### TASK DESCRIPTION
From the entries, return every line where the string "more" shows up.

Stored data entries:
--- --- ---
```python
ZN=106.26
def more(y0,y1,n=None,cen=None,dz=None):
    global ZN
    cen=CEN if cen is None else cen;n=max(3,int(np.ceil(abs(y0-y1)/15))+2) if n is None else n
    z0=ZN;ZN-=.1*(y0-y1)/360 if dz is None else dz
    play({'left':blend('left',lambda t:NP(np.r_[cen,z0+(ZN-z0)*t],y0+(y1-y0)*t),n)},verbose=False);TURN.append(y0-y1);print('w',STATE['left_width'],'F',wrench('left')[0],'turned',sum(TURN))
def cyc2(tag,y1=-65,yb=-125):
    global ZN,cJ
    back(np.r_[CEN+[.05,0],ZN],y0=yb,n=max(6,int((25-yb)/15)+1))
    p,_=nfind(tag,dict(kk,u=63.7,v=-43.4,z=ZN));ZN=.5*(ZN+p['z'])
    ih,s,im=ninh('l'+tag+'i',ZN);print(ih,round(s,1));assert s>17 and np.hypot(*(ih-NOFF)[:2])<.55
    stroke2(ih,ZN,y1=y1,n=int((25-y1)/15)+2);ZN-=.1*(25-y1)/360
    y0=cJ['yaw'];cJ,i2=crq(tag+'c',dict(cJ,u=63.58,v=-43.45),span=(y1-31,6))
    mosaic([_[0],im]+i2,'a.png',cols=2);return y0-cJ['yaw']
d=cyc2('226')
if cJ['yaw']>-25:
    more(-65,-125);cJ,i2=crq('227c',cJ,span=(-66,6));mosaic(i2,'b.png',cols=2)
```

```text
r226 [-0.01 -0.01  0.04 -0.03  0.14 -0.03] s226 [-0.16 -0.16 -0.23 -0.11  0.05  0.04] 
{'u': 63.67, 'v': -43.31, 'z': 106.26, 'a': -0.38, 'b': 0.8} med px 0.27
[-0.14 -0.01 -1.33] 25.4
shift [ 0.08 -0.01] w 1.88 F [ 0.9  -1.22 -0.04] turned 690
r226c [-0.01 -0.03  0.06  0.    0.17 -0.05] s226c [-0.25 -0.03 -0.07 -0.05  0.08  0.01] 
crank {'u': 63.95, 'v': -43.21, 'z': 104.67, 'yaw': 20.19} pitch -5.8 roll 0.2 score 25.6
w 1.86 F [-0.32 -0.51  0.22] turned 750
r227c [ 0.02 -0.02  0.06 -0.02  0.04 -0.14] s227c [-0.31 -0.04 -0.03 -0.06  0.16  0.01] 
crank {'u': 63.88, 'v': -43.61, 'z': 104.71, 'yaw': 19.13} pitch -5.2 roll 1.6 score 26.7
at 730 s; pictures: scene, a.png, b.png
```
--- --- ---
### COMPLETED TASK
def more(y0,y1,n=None,cen=None,dz=None):
    more(-65,-125);cJ,i2=crq('227c',cJ,span=(-66,6));mosaic(i2,'b.png',cols=2)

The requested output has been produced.